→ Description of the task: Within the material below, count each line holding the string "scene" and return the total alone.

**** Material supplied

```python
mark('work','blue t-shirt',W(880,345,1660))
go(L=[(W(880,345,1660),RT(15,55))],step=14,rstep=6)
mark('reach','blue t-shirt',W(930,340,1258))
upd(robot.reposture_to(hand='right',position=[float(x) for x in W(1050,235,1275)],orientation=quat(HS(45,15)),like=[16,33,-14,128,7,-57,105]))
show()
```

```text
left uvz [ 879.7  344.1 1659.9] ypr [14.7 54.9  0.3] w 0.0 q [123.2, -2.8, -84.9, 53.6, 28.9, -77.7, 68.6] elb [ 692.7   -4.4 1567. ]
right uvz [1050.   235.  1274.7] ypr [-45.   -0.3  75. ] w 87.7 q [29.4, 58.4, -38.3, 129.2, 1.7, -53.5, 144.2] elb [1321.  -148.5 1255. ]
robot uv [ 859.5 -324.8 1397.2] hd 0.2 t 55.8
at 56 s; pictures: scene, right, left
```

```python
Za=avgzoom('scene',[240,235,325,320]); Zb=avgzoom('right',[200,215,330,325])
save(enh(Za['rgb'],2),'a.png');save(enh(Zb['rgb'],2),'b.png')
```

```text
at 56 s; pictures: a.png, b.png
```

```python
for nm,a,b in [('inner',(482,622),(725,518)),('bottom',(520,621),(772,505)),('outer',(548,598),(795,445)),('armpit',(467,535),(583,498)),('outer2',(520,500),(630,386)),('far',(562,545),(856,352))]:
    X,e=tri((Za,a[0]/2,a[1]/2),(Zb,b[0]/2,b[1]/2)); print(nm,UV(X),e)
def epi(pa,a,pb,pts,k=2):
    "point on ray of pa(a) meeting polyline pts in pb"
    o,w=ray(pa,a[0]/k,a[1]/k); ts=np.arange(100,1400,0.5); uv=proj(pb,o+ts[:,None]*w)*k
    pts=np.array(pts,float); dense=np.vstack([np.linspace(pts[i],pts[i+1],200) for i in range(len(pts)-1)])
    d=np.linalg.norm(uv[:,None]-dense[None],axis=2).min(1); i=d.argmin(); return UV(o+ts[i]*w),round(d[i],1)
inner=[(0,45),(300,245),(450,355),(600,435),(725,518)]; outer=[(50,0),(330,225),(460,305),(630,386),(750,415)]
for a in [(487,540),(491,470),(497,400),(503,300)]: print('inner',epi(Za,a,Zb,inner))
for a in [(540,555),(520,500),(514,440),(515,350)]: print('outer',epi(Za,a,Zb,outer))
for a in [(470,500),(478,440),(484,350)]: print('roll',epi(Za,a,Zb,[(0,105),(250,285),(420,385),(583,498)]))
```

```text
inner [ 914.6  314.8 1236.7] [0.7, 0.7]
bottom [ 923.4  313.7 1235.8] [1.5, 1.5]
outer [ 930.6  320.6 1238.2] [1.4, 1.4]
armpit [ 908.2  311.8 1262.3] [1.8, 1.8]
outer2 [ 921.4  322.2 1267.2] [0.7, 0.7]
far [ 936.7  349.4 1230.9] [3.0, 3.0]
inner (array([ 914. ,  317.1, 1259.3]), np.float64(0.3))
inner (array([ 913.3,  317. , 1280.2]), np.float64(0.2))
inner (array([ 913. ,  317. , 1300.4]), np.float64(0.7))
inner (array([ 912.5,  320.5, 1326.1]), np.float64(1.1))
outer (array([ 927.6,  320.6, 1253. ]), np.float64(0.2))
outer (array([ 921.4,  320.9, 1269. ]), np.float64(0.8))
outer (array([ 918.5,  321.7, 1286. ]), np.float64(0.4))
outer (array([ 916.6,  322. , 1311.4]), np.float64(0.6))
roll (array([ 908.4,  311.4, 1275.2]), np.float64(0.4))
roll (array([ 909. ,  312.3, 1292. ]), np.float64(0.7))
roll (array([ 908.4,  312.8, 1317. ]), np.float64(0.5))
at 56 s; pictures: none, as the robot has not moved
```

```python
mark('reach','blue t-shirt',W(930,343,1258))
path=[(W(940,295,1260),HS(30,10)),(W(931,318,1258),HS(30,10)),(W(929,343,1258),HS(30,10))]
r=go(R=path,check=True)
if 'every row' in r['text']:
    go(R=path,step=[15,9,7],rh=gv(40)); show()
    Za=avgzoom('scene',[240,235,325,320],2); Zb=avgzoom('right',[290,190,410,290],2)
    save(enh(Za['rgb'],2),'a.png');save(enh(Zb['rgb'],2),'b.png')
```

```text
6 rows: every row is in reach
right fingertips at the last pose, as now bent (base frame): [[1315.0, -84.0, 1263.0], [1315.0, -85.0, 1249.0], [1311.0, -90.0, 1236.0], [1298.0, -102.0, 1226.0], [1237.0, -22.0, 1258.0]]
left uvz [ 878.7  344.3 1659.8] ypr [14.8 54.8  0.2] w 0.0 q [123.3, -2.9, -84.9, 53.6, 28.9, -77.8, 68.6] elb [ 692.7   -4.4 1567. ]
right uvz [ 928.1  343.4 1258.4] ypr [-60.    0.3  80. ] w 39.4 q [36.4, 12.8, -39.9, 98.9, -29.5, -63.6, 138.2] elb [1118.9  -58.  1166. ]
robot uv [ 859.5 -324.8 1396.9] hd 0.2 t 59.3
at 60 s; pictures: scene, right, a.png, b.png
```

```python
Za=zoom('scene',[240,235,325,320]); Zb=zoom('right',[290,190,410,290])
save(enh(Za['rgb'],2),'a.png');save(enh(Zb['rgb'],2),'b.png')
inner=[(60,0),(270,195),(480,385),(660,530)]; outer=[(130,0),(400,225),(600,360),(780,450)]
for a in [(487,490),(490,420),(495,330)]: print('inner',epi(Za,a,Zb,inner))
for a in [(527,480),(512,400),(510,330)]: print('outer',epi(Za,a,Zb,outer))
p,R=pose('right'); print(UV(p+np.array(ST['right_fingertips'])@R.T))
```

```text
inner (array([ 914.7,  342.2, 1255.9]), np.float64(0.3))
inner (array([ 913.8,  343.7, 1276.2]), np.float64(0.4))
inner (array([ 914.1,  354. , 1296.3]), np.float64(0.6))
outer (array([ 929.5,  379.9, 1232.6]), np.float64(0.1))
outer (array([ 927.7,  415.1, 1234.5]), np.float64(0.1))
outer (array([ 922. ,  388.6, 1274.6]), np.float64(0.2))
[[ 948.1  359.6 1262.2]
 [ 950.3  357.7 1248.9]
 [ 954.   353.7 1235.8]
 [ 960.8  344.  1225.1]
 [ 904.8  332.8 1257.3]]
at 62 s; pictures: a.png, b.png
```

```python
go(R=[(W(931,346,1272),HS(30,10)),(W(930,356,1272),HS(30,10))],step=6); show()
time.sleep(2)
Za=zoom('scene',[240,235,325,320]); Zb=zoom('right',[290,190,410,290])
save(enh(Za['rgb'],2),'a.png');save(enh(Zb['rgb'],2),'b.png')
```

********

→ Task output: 6